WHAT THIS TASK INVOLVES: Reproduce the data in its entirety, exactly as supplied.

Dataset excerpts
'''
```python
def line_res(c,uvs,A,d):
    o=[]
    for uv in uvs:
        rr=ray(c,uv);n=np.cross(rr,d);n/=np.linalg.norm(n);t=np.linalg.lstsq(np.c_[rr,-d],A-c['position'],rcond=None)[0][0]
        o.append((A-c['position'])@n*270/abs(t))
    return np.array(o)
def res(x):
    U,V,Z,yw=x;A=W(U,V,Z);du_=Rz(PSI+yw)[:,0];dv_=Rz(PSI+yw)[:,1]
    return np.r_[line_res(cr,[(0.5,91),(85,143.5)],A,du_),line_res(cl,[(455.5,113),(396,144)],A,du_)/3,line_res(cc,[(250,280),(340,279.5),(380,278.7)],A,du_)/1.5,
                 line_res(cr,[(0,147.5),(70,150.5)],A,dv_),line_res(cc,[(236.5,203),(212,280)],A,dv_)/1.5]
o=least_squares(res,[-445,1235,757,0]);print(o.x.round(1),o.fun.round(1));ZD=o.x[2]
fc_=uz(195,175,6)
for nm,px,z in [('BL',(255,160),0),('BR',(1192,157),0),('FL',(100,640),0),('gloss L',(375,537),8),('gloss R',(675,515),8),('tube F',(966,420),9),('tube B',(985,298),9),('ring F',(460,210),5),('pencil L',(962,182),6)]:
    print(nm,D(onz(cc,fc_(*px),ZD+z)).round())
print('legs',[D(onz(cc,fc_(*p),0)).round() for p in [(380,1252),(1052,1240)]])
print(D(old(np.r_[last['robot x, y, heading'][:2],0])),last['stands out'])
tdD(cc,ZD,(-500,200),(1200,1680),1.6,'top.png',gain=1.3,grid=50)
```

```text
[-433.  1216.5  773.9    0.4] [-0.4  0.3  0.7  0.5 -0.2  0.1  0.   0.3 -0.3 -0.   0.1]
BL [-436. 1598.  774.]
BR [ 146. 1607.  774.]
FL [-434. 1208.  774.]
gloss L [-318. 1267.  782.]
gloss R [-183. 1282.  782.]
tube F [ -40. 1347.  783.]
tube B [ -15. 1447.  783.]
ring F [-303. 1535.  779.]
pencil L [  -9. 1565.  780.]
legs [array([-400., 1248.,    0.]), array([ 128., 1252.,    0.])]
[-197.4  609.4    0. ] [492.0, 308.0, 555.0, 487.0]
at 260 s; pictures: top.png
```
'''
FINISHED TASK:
```python
def line_res(c,uvs,A,d):
    o=[]
    for uv in uvs:
        rr=ray(c,uv);n=np.cross(rr,d);n/=np.linalg.norm(n);t=np.linalg.lstsq(np.c_[rr,-d],A-c['position'],rcond=None)[0][0]
        o.append((A-c['position'])@n*270/abs(t))
    return np.array(o)
def res(x):
    U,V,Z,yw=x;A=W(U,V,Z);du_=Rz(PSI+yw)[:,0];dv_=Rz(PSI+yw)[:,1]
    return np.r_[line_res(cr,[(0.5,91),(85,143.5)],A,du_),line_res(cl,[(455.5,113),(396,144)],A,du_)/3,line_res(cc,[(250,280),(340,279.5),(380,278.7)],A,du_)/1.5,
                 line_res(cr,[(0,147.5),(70,150.5)],A,dv_),line_res(cc,[(236.5,203),(212,280)],A,dv_)/1.5]
o=least_squares(res,[-445,1235,757,0]);print(o.x.round(1),o.fun.round(1));ZD=o.x[2]
fc_=uz(195,175,6)
for nm,px,z in [('BL',(255,160),0),('BR',(1192,157),0),('FL',(100,640),0),('gloss L',(375,537),8),('gloss R',(675,515),8),('tube F',(966,420),9),('tube B',(985,298),9),('ring F',(460,210),5),('pencil L',(962,182),6)]:
    print(nm,D(onz(cc,fc_(*px),ZD+z)).round())
print('legs',[D(onz(cc,fc_(*p),0)).round() for p in [(380,1252),(1052,1240)]])
print(D(old(np.r_[last['robot x, y, heading'][:2],0])),last['stands out'])
tdD(cc,ZD,(-500,200),(1200,1680),1.6,'top.png',gain=1.3,grid=50)
```

```text
[-433.  1216.5  773.9    0.4] [-0.4  0.3  0.7  0.5 -0.2  0.1  0.   0.3 -0.3 -0.   0.1]
BL [-436. 1598.  774.]
BR [ 146. 1607.  774.]
FL [-434. 1208.  774.]
gloss L [-318. 1267.  782.]
gloss R [-183. 1282.  782.]
tube F [ -40. 1347.  783.]
tube B [ -15. 1447.  783.]
ring F [-303. 1535.  779.]
pencil L [  -9. 1565.  780.]
legs [array([-400., 1248.,    0.]), array([ 128., 1252.,    0.])]
[-197.4  609.4    0. ] [492.0, 308.0, 555.0, 487.0]
at 260 s; pictures: top.png
```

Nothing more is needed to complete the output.